L. Davezies s’inquiète, non sans raison évidemment, du fait que l’atténuation des effets sociaux de la crise économique ouverte à la fin des « Trente Glorieuses » ait reposé depuis le début des années 1980 sur les emplois publics et sur la redistribution territoriale des revenus liés aux aides sociales et au système de retraite par répartition. De fait, si les aides sociales diminuent,  si  les retraites se font aussi tardives que minuscules,  si de nouveaux emplois publics ne peuvent  plus être créés ou si ceux qui existaient disparaissent, les territoires déjà les plus en difficulté vont connaître des heures particulièrement sombres, et l’avenir de la France non marchande dynamique devient lui-même fort incertain. Il laisse quand même un peu d’espoir à cette dernière dans la mesure où elle semble, par certains côtés, avoir développé des potentialités autonomes de développement.

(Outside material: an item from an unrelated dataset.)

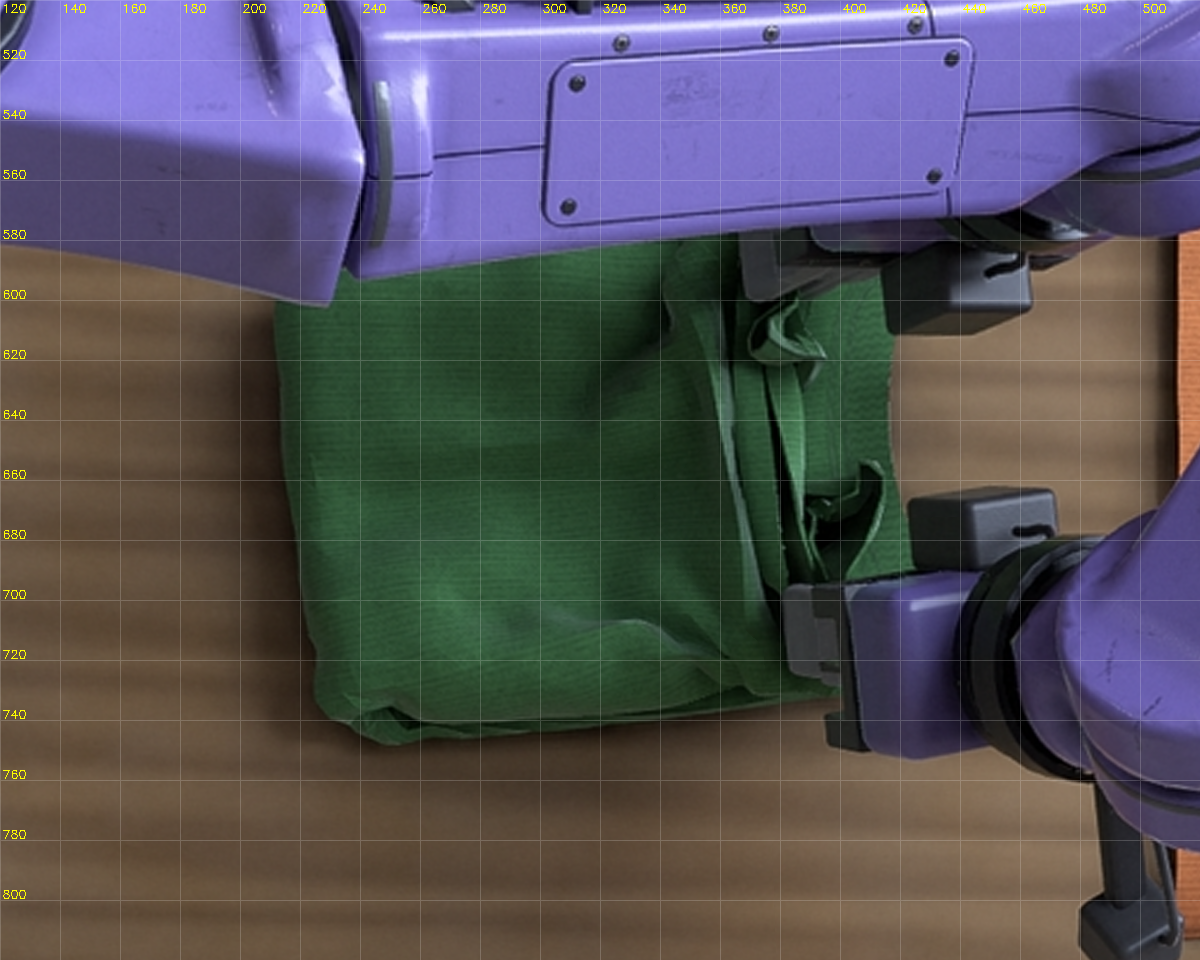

La thèse de L. Davezies ne manque pas de pertinence, mais  il n’est cependant  sans doute pas le premier à se rendre compte que l’espace métropolitain connait une insertion fort différentiée dans la mondialisation, que l’État-Providence y joue un rôle intégrateur, que la crise financière de ce dernier risque de ne pas améliorer la situation. Cependant, je suis ressorti fort énervé de cette lecture.

Premièrement, avec un tel modèle qui insiste (à raison) sur l’importance de la redistribution étatique (via les emplois publics et les revenus de transfert) pour la santé des territoires et aussi sur les caractéristiques hétérogènes de ces mêmes territoires en matière d’insertion dans le marché mondial, il m’a paru extrêmement choquant que la question de la France d’outre-mer ne soit même pas évoquée. Elle se pose pourtant, et, dans des termes sans doute semblables à ceux utilisés dans l’ouvrage lui-même. Si  l’on admet le modèle de l’auteur selon lequel ce sont les grandes métropoles (Paris, Lyon, Lille, etc.) qui vont tirer la croissance française dans les années à venir, force est de supposer que la France d’outre-mer sera dans une situation particulièrement dégradée de ce point de vue. Lorsqu’on publie un ouvrage d’inspiration géographique dans une collection intitulée « La République des idées », il serait bon de ne pas oublier que la République française ne se réduit pas à la métropole ou à l’hexagone selon le terme que l’on préférera.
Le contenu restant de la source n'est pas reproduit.